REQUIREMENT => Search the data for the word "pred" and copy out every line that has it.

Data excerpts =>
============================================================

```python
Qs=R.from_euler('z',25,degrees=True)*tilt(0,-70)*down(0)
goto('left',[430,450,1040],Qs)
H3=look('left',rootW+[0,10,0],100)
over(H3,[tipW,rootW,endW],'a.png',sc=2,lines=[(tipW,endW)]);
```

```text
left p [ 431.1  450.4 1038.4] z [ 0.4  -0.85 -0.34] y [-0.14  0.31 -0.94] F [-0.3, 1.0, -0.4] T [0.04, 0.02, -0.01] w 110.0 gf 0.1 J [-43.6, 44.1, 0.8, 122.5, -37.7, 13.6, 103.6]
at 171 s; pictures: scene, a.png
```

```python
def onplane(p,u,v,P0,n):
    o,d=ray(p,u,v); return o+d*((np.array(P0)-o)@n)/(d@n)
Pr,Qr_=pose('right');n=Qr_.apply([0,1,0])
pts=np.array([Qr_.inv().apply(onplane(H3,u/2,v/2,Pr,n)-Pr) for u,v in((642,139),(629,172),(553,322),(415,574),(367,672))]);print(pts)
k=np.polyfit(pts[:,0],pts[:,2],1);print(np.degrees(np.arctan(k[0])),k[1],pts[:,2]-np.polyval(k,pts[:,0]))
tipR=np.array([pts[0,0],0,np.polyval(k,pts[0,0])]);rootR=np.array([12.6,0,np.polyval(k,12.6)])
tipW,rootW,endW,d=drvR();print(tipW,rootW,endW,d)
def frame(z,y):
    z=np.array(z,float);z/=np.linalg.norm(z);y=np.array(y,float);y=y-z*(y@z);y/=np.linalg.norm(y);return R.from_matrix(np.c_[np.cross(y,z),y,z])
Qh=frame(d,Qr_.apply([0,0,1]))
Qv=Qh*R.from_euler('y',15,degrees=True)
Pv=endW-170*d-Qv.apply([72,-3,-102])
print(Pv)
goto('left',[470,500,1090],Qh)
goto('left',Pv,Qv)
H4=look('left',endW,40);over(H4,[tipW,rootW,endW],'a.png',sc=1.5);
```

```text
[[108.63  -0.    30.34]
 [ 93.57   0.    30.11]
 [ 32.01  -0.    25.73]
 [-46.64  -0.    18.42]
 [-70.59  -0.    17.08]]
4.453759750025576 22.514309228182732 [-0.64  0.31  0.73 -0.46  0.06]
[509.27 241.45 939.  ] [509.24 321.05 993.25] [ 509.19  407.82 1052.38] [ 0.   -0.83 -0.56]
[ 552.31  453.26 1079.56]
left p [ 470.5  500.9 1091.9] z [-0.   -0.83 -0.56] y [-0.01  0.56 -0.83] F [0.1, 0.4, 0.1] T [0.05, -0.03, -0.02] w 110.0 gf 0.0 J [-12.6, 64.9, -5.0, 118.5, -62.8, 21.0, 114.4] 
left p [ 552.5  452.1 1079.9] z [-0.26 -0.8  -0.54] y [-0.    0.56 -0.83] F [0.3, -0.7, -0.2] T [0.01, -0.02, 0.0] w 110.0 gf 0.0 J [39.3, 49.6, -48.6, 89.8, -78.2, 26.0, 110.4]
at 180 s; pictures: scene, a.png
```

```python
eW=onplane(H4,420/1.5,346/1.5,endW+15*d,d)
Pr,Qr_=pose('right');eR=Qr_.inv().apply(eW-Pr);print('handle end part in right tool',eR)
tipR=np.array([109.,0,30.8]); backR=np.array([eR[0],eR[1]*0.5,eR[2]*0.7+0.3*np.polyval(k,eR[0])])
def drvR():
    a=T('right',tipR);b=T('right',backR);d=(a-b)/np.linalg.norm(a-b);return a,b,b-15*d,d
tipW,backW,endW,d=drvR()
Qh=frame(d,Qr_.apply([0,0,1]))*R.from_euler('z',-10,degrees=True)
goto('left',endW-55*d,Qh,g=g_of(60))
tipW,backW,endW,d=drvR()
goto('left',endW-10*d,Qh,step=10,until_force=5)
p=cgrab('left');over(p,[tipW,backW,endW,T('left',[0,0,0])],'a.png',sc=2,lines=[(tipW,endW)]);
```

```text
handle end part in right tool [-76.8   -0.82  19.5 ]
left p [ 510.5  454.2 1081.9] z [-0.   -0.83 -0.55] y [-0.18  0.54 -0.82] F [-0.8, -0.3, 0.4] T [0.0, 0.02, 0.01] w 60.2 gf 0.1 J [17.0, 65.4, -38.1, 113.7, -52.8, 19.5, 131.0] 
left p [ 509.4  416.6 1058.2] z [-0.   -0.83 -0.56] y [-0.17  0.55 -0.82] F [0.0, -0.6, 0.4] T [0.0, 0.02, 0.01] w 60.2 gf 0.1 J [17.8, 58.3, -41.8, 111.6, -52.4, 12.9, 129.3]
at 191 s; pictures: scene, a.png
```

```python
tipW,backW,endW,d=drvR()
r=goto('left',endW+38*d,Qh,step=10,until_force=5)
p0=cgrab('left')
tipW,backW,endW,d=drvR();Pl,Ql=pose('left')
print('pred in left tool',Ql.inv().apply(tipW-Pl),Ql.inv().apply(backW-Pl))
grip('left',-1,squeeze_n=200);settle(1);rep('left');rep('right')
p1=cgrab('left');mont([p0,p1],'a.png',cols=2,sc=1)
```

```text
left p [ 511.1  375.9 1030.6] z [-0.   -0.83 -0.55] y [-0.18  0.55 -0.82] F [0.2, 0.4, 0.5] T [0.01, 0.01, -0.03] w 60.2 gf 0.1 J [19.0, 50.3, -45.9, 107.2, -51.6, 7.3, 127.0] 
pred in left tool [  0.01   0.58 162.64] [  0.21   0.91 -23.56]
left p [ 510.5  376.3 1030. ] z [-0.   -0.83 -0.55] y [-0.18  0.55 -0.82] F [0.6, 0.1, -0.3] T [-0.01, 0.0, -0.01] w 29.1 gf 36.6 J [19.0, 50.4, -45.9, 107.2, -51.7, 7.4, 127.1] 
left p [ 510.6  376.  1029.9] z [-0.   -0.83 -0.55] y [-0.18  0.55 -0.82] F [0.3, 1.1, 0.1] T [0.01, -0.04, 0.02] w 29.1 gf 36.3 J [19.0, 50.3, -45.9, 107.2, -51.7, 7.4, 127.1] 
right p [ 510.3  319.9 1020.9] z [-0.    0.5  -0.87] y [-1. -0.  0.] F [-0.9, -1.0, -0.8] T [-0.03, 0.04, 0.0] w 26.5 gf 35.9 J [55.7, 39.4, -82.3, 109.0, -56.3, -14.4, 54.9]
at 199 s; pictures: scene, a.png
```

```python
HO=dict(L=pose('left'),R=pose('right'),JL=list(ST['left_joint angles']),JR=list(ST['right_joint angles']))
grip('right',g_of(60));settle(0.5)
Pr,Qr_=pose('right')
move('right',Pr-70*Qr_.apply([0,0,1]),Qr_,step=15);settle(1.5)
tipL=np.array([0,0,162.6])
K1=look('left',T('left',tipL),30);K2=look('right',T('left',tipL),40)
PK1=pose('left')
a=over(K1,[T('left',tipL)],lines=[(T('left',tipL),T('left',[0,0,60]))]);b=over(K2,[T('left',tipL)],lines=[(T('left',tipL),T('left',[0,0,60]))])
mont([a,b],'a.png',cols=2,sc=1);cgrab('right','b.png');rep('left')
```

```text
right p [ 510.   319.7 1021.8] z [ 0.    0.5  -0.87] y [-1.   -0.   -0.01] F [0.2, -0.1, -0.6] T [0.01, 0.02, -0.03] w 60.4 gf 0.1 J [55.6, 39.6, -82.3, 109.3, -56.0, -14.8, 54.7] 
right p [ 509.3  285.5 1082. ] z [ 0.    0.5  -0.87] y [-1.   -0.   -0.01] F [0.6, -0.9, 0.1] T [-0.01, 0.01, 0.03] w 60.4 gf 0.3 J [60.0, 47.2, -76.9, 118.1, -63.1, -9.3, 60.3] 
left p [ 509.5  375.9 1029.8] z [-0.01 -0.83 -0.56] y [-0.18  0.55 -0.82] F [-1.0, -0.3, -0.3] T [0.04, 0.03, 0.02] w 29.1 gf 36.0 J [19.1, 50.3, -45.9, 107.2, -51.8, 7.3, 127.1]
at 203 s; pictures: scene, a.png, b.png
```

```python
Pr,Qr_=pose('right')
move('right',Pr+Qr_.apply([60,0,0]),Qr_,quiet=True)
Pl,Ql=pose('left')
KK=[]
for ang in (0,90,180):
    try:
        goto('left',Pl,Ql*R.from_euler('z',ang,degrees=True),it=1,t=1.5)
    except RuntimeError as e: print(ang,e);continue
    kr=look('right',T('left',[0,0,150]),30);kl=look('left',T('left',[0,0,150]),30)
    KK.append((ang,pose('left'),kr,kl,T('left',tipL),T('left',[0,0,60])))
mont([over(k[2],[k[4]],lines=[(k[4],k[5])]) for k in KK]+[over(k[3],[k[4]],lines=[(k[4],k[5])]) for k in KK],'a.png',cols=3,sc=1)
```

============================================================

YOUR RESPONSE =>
print('pred in left tool',Ql.inv().apply(tipW-Pl),Ql.inv().apply(backW-Pl))
pred in left tool [  0.01   0.58 162.64] [  0.21   0.91 -23.56]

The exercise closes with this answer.